Who’s still smarting from the financial crisis?

According to the Federal Reserve Bank of St. Louis’ 2012 Annual Report

In nominal terms (i.e. ignoring inflation) aggregate household net worth at the end of 2012 was $66.1 trillion, nearly back to its precrisis peak of $67.4 trillion, reached at the end of the third quarter of 2007.

After falling to $51.4 trillion at the end of the first quarter of 2009, the subsequent increase of $14.7 trillion through the end of last year.

In other words – nominal aggregate household net worth (the blue line) is almost back to where it was before the financial crisis … call it down 3% from the peak.


But … there’s way more to the story.

First, nominal measures ignore the effect of inflation.

Now, you may be saying: “So what, the Feds keep telling us that inflation in negligible”.

Not so fast.

In fact, consumer prices increased about 2% per year in the 5-1/4 years since the third quarter of 2007, reducing the purchasing power of a dollar by a total of about 10 %.

Adjusting for inflation, aggregate “real” household net worth (the red line) is still down about 13% from the peak.

And, the Fed points out that population has grown and the number of households has increased.

The number of households increased by about 3.8 million between the third quarter of 2007 and the end of 2012, or about 3.4 percent.

That means that aggregate real net worth per household (the green line) is still down down 15% to 20% from the peak.

That’s awful, but not exactly catastrophic,

And, the story gets worse with a drill down …
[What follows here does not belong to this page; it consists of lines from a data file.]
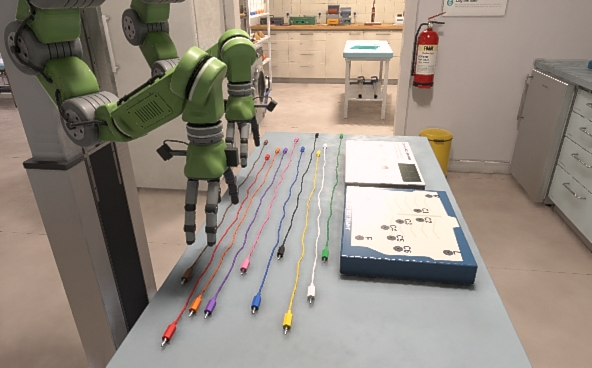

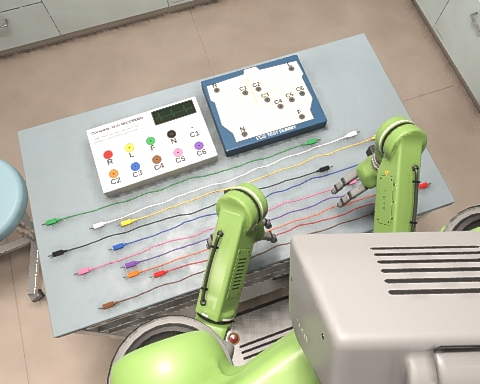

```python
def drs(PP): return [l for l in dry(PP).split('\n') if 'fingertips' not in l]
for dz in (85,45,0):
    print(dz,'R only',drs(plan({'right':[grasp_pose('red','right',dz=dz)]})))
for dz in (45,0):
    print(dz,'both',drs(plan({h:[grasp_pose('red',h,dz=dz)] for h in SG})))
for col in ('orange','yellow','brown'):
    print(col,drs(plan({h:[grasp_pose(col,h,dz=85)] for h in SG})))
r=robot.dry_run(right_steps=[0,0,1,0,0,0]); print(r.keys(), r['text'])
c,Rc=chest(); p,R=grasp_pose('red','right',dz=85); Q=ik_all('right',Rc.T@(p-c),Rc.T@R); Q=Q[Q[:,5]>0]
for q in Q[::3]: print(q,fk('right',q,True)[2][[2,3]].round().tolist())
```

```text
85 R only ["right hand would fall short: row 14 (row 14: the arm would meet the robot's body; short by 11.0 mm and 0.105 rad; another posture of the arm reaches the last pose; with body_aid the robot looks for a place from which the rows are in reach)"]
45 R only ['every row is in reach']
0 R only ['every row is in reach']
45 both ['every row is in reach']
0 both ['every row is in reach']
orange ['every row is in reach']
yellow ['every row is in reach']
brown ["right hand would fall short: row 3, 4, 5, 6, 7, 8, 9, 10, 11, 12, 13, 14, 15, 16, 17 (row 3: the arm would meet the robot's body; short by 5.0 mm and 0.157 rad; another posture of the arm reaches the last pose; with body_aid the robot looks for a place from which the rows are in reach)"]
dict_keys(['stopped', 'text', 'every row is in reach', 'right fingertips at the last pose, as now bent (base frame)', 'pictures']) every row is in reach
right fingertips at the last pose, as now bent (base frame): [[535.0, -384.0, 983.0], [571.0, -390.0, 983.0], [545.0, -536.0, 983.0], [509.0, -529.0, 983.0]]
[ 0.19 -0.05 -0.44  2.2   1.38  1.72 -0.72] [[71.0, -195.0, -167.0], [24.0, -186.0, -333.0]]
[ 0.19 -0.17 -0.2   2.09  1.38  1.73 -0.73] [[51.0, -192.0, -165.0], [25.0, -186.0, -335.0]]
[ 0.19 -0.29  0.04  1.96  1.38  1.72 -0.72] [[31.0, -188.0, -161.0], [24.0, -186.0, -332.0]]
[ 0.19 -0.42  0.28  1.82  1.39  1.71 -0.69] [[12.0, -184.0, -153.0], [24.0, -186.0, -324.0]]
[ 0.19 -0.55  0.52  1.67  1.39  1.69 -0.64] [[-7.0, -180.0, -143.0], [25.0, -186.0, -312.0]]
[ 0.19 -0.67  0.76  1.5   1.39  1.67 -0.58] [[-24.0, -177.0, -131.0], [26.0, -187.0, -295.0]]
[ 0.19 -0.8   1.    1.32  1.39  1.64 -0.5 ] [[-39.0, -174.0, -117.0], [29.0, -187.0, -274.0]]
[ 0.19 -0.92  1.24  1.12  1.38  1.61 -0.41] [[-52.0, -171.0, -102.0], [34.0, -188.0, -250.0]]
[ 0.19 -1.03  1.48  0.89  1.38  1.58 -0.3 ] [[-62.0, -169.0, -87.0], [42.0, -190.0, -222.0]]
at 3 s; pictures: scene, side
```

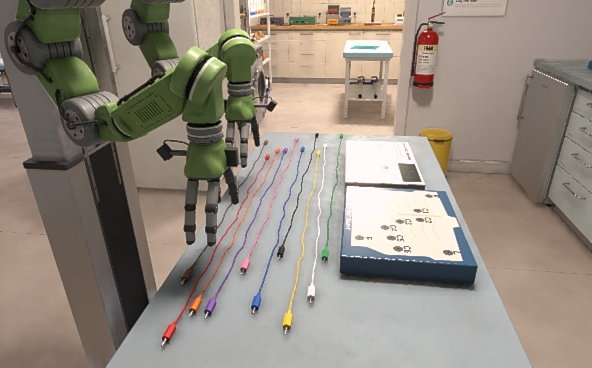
The Fed says that of the total recovery of $14.7 trillion between the first quarter of 2009 and the fourth quarter of 2012, $9.1 trillion, or 62 percent, of the gain was due to higher stock-market wealth.
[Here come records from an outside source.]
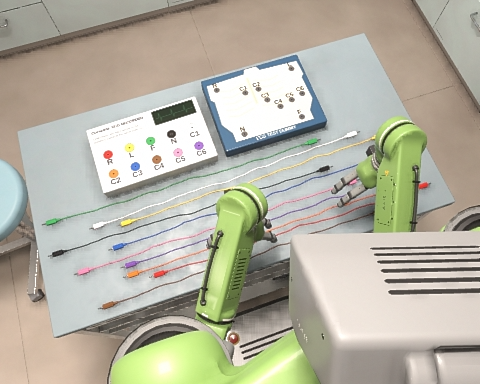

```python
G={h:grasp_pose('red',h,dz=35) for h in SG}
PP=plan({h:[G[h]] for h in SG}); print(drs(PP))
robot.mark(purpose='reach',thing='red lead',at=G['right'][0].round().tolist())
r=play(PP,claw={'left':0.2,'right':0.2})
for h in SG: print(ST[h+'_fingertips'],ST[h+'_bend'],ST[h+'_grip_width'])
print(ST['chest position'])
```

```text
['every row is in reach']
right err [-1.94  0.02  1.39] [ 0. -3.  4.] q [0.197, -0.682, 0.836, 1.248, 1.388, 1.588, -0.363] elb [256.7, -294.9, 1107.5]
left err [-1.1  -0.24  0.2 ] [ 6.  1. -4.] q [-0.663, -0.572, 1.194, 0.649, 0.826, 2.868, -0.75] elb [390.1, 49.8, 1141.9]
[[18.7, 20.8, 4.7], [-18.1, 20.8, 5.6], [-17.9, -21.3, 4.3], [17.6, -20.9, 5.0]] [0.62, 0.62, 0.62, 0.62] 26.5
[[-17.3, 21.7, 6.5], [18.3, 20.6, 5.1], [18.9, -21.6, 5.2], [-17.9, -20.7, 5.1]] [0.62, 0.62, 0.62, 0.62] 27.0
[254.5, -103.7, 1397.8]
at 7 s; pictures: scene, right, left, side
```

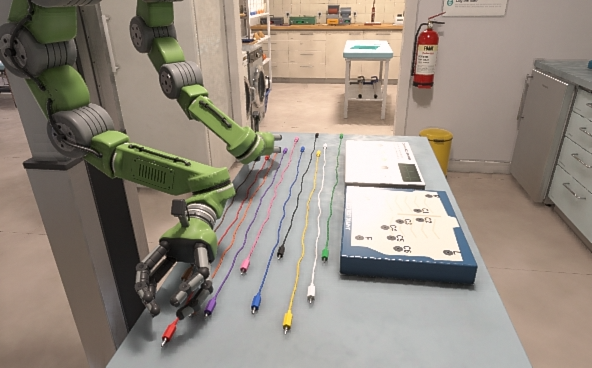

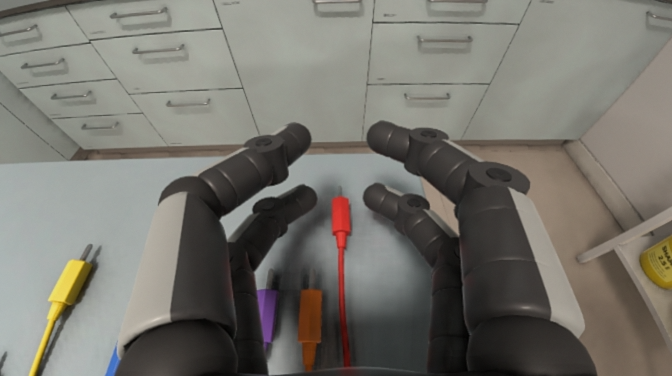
It’s no secret that stock wealth is unevenly held, with the vast majority of stocks owned by a relatively small number of wealthy families.
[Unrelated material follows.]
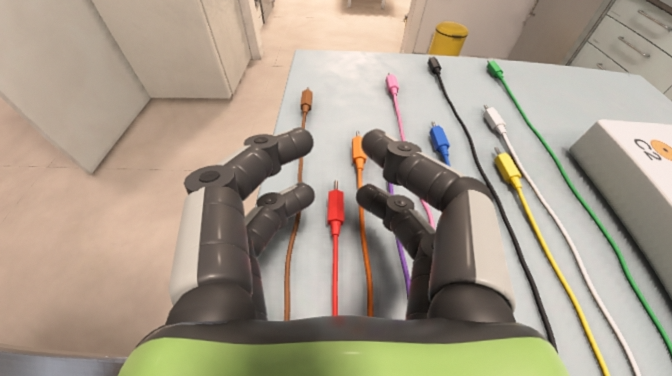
Thus, most families have recovered much less than the average amount.

A demographic “de-averaging” is somewhere between revealing … and startling.

Although many subgroups experienced large declines, the Fed’s survey suggests that “families that were younger, that had less than a college education and/or were  members of a historically disadvantaged minority group (African-Americans or Hispanics of any race) suffered particularly large wealth losses


Because disproportionately more of any net worth that they had was in their  house … and housing hasn’t roared back like the Fed-induced stock market recovery.


Bottom line: old, white, college graduates are at least back on track … maybe ahead of the game … all others are, on average, still smarting.

Ironic twist:  In the most recent NBC/WSJ Survey, 46% approve of the job that President Obama is doing on the economy; 49% disapprove … and, it appears, the vast majority of the disapprovers are in the demographic groups that have bounced back … the approvers are in the groups that got hit worse and recovered less … go figure.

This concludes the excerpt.